If you fly a Nazi flag on the roof of your house in Germany, you could get three years in jail. If you do it in Australia, you’ll get famous. Briefly.

Cheryl Lawdorn, owner of the home in the rural Victorian town of Beulah on which a Nazi flag of sorts had been flying, no doubt knew what she was in for when she ran it up the flagpole. When the media took notice, her defence was ready: she has German ancestry, so there.

The flag in question isn’t one that ever had an official role; it’s a pastiche of Nazi and Imperial German imagery, but the swastika’s centrality makes it clear enough that Lawdorn’s heritage celebration is not generically German, rather more specifically 1933-45 German.

After reportedly removing the flag this morning, another bizarre rationale surfaced that the owners “did not know it would cause offence”.

The calls came in thick and fast for prosecution. This was then followed by the shocked realisation that it’s not illegal to fly a Nazi flag, and then of course demands for new laws to make it illegal.

Well, steady on a minute. I share the general abhorrence of all normal people towards any positive invocation of that horror. I do think that Nazis should be, as a general rule, punched. But there’s a bit to think about here before we resort to outlawing the cause of our discomfort.

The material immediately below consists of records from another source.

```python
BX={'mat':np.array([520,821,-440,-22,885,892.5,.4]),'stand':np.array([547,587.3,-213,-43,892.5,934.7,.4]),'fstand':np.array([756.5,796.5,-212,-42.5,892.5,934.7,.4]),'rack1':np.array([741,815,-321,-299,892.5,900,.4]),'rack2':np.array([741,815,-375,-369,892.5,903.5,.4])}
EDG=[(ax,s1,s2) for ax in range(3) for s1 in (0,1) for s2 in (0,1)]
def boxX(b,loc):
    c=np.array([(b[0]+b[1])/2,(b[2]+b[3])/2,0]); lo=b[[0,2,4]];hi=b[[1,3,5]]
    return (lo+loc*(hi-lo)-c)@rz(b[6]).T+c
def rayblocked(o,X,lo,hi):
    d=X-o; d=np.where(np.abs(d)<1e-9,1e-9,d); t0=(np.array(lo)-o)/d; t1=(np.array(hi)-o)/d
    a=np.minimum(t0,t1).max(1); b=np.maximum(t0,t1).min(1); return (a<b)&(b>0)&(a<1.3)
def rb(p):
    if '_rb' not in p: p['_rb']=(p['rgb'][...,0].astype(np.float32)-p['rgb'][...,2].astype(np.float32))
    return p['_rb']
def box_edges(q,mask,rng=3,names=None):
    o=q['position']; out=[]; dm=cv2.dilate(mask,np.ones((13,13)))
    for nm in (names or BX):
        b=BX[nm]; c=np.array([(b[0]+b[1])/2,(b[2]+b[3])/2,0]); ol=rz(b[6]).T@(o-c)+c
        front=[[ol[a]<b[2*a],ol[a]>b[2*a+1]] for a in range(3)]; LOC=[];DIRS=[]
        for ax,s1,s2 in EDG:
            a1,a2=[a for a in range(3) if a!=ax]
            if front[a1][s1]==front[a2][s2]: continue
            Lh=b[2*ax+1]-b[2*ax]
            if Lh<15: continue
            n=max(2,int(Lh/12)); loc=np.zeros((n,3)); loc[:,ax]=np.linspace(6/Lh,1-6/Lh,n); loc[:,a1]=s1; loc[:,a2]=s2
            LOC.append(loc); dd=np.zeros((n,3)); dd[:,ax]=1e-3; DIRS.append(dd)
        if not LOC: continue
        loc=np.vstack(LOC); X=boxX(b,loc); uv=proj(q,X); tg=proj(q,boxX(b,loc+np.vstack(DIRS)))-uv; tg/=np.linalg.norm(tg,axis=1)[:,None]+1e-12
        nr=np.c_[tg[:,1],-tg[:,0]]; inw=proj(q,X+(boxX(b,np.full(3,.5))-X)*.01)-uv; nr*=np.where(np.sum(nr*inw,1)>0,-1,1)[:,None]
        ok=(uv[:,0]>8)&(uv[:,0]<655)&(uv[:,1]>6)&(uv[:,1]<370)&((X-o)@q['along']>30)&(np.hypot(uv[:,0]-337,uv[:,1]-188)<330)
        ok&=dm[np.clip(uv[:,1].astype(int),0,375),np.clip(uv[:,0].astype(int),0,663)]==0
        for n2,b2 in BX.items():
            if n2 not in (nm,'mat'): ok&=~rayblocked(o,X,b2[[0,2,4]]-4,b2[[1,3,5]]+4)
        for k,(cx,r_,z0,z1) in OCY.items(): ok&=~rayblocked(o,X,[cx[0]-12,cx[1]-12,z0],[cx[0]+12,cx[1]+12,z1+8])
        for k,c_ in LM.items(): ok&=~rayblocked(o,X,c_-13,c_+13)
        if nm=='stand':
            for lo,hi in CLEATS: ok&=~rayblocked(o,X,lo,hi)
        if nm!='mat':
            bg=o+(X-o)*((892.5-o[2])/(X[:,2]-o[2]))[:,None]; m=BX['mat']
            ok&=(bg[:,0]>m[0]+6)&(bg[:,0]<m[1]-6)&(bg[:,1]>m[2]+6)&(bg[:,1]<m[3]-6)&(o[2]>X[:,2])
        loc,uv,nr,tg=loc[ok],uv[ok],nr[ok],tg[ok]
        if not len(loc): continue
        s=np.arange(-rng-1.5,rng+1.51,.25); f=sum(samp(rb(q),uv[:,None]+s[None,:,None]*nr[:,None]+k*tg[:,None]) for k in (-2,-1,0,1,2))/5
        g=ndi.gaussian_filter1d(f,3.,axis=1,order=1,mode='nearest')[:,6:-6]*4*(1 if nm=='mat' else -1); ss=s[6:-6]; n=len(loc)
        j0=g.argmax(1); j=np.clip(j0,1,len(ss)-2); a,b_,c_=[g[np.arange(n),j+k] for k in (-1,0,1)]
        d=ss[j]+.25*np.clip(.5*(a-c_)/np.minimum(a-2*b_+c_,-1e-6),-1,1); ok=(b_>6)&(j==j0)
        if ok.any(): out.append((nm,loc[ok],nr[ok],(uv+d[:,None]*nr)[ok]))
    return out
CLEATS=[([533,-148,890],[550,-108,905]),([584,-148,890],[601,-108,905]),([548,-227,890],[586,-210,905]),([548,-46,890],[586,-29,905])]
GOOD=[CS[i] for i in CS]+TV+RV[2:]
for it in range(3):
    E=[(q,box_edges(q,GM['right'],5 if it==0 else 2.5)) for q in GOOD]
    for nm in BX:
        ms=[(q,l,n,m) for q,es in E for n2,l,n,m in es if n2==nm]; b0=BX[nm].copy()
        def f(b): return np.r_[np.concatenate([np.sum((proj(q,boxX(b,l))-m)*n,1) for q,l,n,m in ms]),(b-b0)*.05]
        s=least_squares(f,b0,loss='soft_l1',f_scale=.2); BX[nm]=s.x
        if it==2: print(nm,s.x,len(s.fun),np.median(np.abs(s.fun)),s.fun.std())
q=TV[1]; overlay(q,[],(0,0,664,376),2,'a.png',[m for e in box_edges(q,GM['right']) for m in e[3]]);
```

A number of European countries have very strict laws prohibiting the public display of Nazi symbols and memorabilia. These include Germany, Austria and France. The authorities in Germany work very hard to stamp down on any recrudescence of Nazism, and the outright banning of its visual representations is an important weapon in that unceasing effort.

Zero tolerance is an understandable prophylactic in the place where this evil found its fullest expression and was only defeated by external force.

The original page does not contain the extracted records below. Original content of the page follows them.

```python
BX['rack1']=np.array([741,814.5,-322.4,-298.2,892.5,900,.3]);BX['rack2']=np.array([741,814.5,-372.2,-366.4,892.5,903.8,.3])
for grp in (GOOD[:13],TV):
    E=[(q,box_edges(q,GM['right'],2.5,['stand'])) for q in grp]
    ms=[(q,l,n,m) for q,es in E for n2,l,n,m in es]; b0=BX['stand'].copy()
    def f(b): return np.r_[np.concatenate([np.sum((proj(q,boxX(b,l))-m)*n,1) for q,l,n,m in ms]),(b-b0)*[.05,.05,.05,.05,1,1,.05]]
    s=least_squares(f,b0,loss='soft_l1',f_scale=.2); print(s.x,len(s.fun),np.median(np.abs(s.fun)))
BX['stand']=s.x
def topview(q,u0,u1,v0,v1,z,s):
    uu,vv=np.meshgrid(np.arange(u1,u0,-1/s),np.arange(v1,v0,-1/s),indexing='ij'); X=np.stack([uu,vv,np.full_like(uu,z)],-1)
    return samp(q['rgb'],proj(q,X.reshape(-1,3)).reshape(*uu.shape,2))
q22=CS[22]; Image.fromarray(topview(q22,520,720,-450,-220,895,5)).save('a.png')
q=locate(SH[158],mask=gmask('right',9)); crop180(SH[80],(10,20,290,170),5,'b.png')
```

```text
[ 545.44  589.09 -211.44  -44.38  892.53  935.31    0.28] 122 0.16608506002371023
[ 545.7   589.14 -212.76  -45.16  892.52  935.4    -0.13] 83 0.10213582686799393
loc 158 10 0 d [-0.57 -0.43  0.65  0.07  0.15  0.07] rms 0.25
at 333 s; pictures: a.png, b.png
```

At the other end of the scale, you could wear a swastika-emblazoned dress to the Met Gala in New York without fear of arrest (although there’d be a good chance of an egging). America’s First Amendment preserves free speech to the max so there’s little to stop torch-bearing neo-Nazis getting geared up in full regalia.

Historically, Australia has tended more towards the American position than the European when it comes to the regulation of imagery. That is to say, we’ve been pretty relaxed about it — but not because of any constitutional protection (there’s none) or a genuine philosophical preference for freedom. In truth, it’s just never been enough of a problem to worry about.

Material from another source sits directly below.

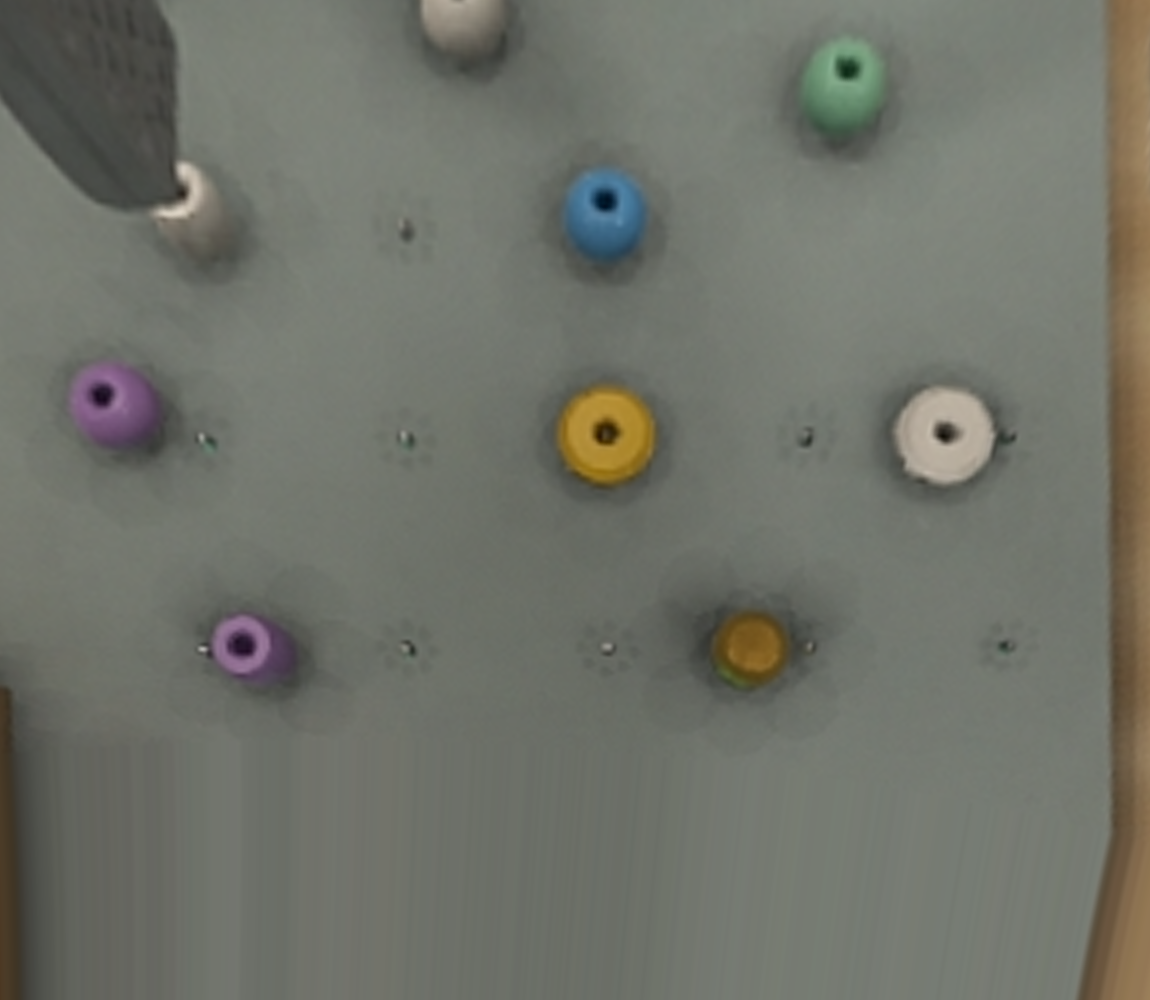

In living memory, the only issue of concern we’ve had here with symbolism has been, ironically, the transformation — championed by successive Liberal prime ministers — of the Australian flag from unloved neo-colonial relic to its present status as an aggressive icon of nationalistic (white) mate-hood and the spirit of the Anzacs who did not fight under it.

But there is the reason for pause.

The Australian flag was the symbol of the Cronulla riots and a series of awful incidents at Manly Beach around the same time. It has been co-opted for the politics of division, worn on dog-whistlers’ lapels and wrapped around more actual violence than any other flag or emblem has been in Australia’s history.

But nobody wants to ban the Australian flag — even those of us who don’t particularly like it.

The symbols of Nazism have caused no such social violence in this country.

The context for European laws is very different: that is where the Nazis invaded, ruled and acted out their genocidal desires. Europe has a visceral collective memory of that experience, and good reasons to make specific protective laws in response.

Of course, Australian servicemen and women fought in the war against the Nazis. It is fair to say that Australia stood and stands against everything that Nazism means — all of it. We should maintain no tolerance for its revival, although we aren’t nearly as vigilant as I’d prefer.

It is also a mistake to adopt the position that Nazis should be defeated in the marketplace of ideas. Nazis have no place in the civil world at all. There is no argument to be had with that brand of depravity.

But to understand all that as a justification for more law is to miss the point.

If Australia’s drift to the authoritarian, racist right continues on its present trajectory, then we are stuffed anyway and a ban on Nazi flags won’t make the slightest difference.

If there’s to be hope for a turn away from our governments’ police-state impulses and back towards the honouring of personal freedom, then we need to push always in that direction. Even when it feels uncomfortable.

Let Cheryl fly the flag of her bigotry. She’s only marking her own social demise.

But listen to her? No. Nazis have nothing to say that the world hasn’t heard, and suffered, before.